On the 16th of April, 1843, in a mound near Kinderhook, Pike county, Illinois, were found six plates of brass of a bell shape, each having a hole near the small end, and a ring through them all. The plates were so completely covered with rust, as almost to obliterate the characters inscribed upon each side of them. But after undergoing a chemical process, the inscriptions were brought out plain and distinct.

There were indications that lead to the belief that this mound was the tomb of a family or person of distinction, in ages long gone by; and these plates probably contain the history of a person or people who existed at a time far beyond the memory of the present race. (For further particulars see appendix to O. Pratt's Works.)

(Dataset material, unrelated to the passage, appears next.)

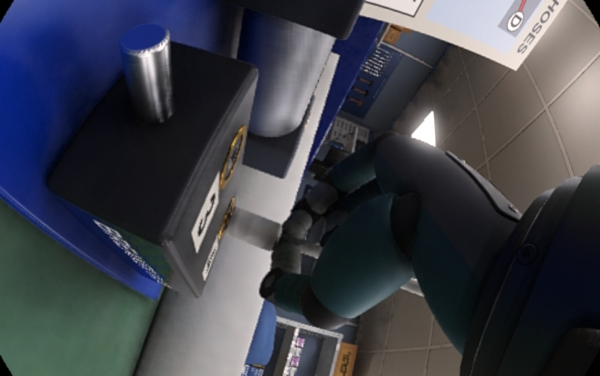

In 1815, near Pittsfield, Mass., at a place called Indian Hill, was found what appeared to be a black strap about six inches in length and one and a half in breadth, and about the thickness of a leather trace to a harness. On examination it was found to be formed of two pieces of thick raw-hide sewed and made water-tight with the sinews of some animal and gummed over; and in the fold were contained pieces of parchment, of a dark-yellow hue and on which was some kind of writing. Three of the pieces were preserved and sent to the University of Cambridge, Mass., where they were examined and discovered to have been written with a pen in Hebrew, plain and legible. The writing was quotations from the Old Testament, Deut, vi. 4-9, inclusive, and chap. xi. 13-21, inclusive, and Exodus xiii, 11-16, inclusive. (See Voice of Warning.)

The ancient Mexican pyramids, "teocallis," or temples of the sun, were still more remarkable. Two of the most ancient of these, near the city of Mexico, were each nearly 200 feet high, and the larger of these two, covers an area of eleven acres, which is nearly equal to that of the pyramid of Cheops, in Egypt.